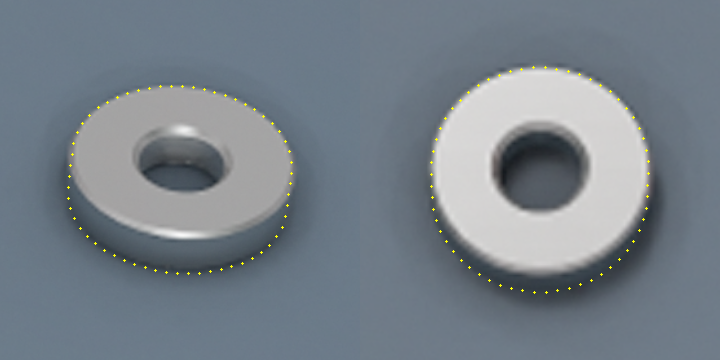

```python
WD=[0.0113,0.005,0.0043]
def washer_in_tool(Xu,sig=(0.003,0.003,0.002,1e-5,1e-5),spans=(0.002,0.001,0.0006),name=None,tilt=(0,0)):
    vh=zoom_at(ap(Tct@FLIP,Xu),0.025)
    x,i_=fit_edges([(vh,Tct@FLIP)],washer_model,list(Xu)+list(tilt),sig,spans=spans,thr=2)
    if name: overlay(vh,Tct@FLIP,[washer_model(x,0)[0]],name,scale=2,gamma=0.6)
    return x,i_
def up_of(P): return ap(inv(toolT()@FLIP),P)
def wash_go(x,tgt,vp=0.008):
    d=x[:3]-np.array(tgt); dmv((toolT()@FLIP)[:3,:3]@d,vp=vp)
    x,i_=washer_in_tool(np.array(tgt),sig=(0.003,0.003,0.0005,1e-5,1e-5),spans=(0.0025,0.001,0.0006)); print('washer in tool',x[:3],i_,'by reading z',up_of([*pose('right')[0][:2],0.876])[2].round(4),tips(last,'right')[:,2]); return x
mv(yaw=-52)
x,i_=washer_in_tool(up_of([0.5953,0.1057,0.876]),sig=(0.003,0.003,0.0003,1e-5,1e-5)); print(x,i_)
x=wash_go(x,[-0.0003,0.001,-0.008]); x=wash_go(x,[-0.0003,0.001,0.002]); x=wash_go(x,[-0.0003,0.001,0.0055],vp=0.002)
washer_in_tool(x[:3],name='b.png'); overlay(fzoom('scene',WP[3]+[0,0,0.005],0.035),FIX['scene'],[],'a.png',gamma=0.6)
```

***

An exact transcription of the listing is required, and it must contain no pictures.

```python
WD=[0.0113,0.005,0.0043]
def washer_in_tool(Xu,sig=(0.003,0.003,0.002,1e-5,1e-5),spans=(0.002,0.001,0.0006),name=None,tilt=(0,0)):
    vh=zoom_at(ap(Tct@FLIP,Xu),0.025)
    x,i_=fit_edges([(vh,Tct@FLIP)],washer_model,list(Xu)+list(tilt),sig,spans=spans,thr=2)
    if name: overlay(vh,Tct@FLIP,[washer_model(x,0)[0]],name,scale=2,gamma=0.6)
    return x,i_
def up_of(P): return ap(inv(toolT()@FLIP),P)
def wash_go(x,tgt,vp=0.008):
    d=x[:3]-np.array(tgt); dmv((toolT()@FLIP)[:3,:3]@d,vp=vp)
    x,i_=washer_in_tool(np.array(tgt),sig=(0.003,0.003,0.0005,1e-5,1e-5),spans=(0.0025,0.001,0.0006)); print('washer in tool',x[:3],i_,'by reading z',up_of([*pose('right')[0][:2],0.876])[2].round(4),tips(last,'right')[:,2]); return x
mv(yaw=-52)
x,i_=washer_in_tool(up_of([0.5953,0.1057,0.876]),sig=(0.003,0.003,0.0003,1e-5,1e-5)); print(x,i_)
x=wash_go(x,[-0.0003,0.001,-0.008]); x=wash_go(x,[-0.0003,0.001,0.002]); x=wash_go(x,[-0.0003,0.001,0.0055],vp=0.002)
washer_in_tool(x[:3],name='b.png'); overlay(fzoom('scene',WP[3]+[0,0,0.005],0.035),FIX['scene'],[],'a.png',gamma=0.6)
```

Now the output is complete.